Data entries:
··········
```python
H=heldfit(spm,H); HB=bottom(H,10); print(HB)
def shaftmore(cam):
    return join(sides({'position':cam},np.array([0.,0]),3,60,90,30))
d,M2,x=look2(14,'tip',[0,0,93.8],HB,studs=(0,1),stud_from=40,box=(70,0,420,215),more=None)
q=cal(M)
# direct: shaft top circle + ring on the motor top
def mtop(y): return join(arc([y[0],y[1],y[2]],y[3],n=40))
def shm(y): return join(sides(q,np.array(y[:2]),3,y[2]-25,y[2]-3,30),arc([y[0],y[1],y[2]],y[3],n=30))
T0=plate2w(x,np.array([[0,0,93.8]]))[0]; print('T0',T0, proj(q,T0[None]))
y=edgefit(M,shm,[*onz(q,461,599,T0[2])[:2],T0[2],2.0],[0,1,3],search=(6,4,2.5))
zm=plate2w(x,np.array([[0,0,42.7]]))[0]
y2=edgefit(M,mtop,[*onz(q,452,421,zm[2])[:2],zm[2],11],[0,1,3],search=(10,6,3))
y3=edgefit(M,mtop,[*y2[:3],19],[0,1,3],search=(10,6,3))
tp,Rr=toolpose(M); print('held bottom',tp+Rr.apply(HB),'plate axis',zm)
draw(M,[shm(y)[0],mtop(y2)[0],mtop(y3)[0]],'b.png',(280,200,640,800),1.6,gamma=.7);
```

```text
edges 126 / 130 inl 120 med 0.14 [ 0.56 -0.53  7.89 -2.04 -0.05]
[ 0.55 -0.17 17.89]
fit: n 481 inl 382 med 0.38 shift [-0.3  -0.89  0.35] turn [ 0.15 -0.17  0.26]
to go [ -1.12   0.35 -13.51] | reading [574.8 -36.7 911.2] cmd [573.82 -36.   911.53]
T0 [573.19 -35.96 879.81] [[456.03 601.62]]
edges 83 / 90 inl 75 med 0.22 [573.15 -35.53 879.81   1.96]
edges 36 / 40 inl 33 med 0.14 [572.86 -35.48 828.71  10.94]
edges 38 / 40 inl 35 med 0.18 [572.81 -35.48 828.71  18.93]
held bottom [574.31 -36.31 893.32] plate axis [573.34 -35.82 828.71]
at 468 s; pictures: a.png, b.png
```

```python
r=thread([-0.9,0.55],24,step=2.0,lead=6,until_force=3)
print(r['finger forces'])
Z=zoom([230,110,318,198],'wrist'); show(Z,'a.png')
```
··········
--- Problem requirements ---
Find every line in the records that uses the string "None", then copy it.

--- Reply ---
d,M2,x=look2(14,'tip',[0,0,93.8],HB,studs=(0,1),stud_from=40,box=(70,0,420,215),more=None)
T0=plate2w(x,np.array([[0,0,93.8]]))[0]; print('T0',T0, proj(q,T0[None]))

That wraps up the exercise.